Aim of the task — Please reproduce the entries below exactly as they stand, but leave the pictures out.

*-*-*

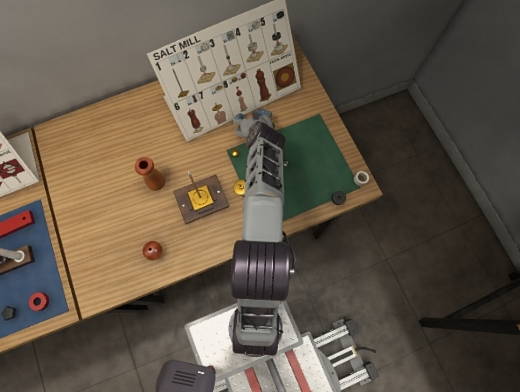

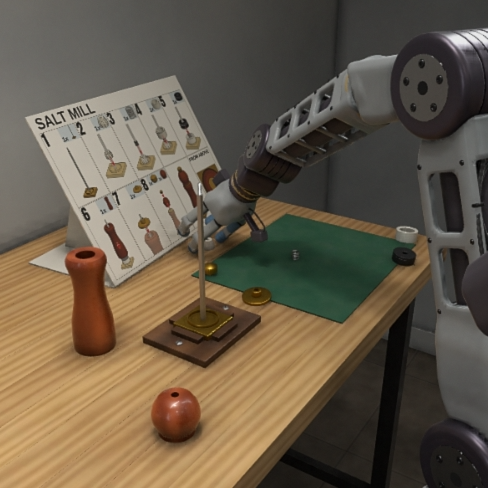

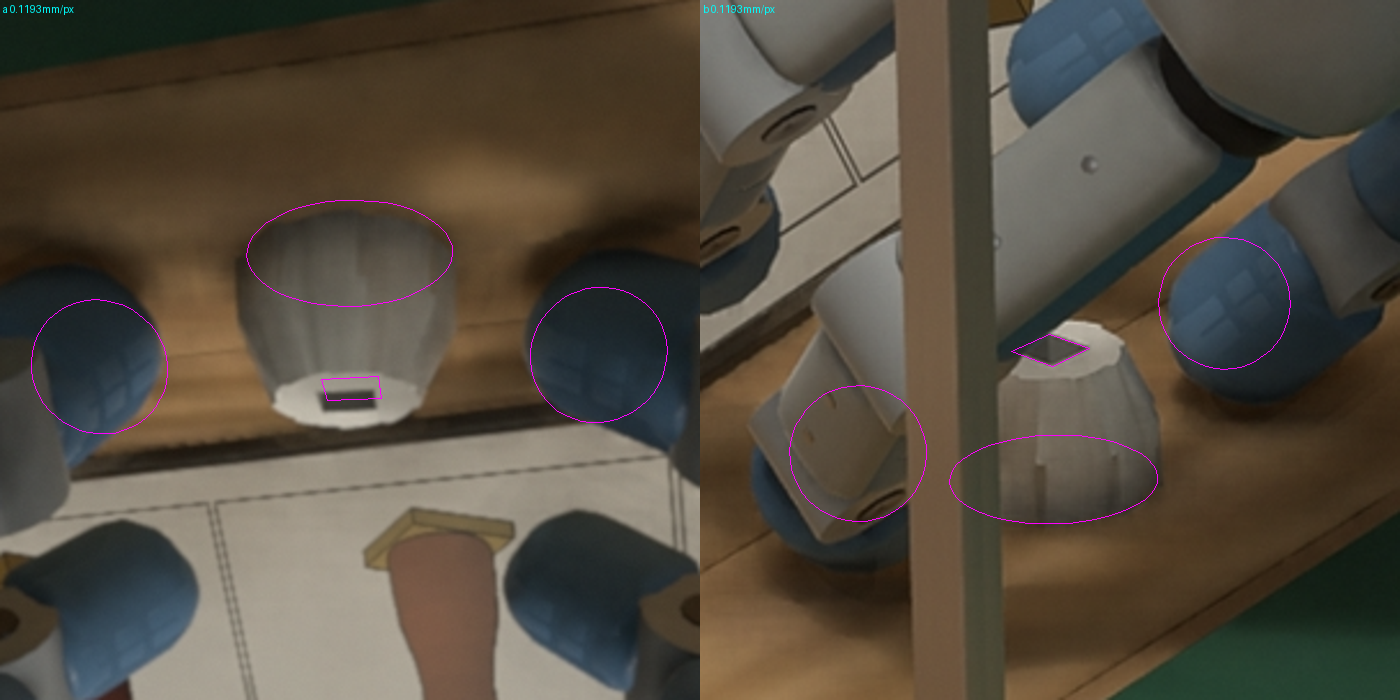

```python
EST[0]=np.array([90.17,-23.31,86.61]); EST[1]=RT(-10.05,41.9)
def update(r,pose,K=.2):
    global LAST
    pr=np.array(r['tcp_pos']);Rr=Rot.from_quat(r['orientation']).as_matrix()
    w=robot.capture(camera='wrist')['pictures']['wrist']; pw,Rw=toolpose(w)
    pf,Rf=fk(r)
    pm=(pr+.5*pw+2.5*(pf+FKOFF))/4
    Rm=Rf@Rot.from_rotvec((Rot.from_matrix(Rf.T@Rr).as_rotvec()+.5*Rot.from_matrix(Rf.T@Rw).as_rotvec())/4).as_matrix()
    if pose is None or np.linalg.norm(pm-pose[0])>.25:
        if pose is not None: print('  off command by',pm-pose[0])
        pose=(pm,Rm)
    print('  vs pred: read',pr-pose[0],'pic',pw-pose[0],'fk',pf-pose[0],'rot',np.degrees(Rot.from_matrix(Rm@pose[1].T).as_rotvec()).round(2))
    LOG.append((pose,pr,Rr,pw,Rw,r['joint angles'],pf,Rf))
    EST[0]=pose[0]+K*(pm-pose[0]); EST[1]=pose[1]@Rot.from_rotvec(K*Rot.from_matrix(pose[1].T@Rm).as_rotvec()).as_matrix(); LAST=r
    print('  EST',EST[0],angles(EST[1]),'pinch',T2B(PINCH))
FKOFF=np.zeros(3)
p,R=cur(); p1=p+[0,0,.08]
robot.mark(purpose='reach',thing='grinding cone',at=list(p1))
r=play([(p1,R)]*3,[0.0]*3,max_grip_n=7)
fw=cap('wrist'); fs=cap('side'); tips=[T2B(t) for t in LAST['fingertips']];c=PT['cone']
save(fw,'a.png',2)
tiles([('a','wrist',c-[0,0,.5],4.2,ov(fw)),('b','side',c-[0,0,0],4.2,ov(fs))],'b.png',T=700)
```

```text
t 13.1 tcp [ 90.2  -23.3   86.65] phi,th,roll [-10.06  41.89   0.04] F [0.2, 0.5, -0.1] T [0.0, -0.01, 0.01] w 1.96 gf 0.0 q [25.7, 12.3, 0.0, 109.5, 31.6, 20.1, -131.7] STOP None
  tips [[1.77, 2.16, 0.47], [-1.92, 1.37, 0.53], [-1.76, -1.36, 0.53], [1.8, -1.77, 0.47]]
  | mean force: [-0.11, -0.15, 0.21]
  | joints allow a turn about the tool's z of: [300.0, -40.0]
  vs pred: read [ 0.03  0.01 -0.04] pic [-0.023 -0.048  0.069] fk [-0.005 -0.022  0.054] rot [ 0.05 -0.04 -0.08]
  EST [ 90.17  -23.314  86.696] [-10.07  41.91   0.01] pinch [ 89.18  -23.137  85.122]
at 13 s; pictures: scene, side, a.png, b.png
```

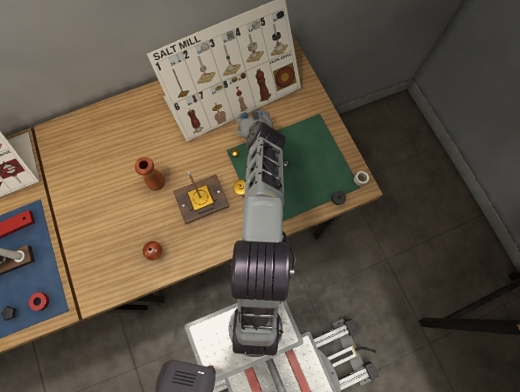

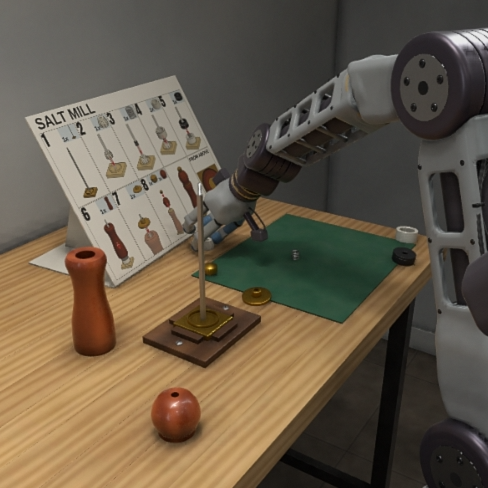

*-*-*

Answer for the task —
```python
EST[0]=np.array([90.17,-23.31,86.61]); EST[1]=RT(-10.05,41.9)
def update(r,pose,K=.2):
    global LAST
    pr=np.array(r['tcp_pos']);Rr=Rot.from_quat(r['orientation']).as_matrix()
    w=robot.capture(camera='wrist')['pictures']['wrist']; pw,Rw=toolpose(w)
    pf,Rf=fk(r)
    pm=(pr+.5*pw+2.5*(pf+FKOFF))/4
    Rm=Rf@Rot.from_rotvec((Rot.from_matrix(Rf.T@Rr).as_rotvec()+.5*Rot.from_matrix(Rf.T@Rw).as_rotvec())/4).as_matrix()
    if pose is None or np.linalg.norm(pm-pose[0])>.25:
        if pose is not None: print('  off command by',pm-pose[0])
        pose=(pm,Rm)
    print('  vs pred: read',pr-pose[0],'pic',pw-pose[0],'fk',pf-pose[0],'rot',np.degrees(Rot.from_matrix(Rm@pose[1].T).as_rotvec()).round(2))
    LOG.append((pose,pr,Rr,pw,Rw,r['joint angles'],pf,Rf))
    EST[0]=pose[0]+K*(pm-pose[0]); EST[1]=pose[1]@Rot.from_rotvec(K*Rot.from_matrix(pose[1].T@Rm).as_rotvec()).as_matrix(); LAST=r
    print('  EST',EST[0],angles(EST[1]),'pinch',T2B(PINCH))
FKOFF=np.zeros(3)
p,R=cur(); p1=p+[0,0,.08]
robot.mark(purpose='reach',thing='grinding cone',at=list(p1))
r=play([(p1,R)]*3,[0.0]*3,max_grip_n=7)
fw=cap('wrist'); fs=cap('side'); tips=[T2B(t) for t in LAST['fingertips']];c=PT['cone']
save(fw,'a.png',2)
tiles([('a','wrist',c-[0,0,.5],4.2,ov(fw)),('b','side',c-[0,0,0],4.2,ov(fs))],'b.png',T=700)
```

```text
t 13.1 tcp [ 90.2  -23.3   86.65] phi,th,roll [-10.06  41.89   0.04] F [0.2, 0.5, -0.1] T [0.0, -0.01, 0.01] w 1.96 gf 0.0 q [25.7, 12.3, 0.0, 109.5, 31.6, 20.1, -131.7] STOP None
  tips [[1.77, 2.16, 0.47], [-1.92, 1.37, 0.53], [-1.76, -1.36, 0.53], [1.8, -1.77, 0.47]]
  | mean force: [-0.11, -0.15, 0.21]
  | joints allow a turn about the tool's z of: [300.0, -40.0]
  vs pred: read [ 0.03  0.01 -0.04] pic [-0.023 -0.048  0.069] fk [-0.005 -0.022  0.054] rot [ 0.05 -0.04 -0.08]
  EST [ 90.17  -23.314  86.696] [-10.07  41.91   0.01] pinch [ 89.18  -23.137  85.122]
at 13 s; pictures: scene, side, a.png, b.png
```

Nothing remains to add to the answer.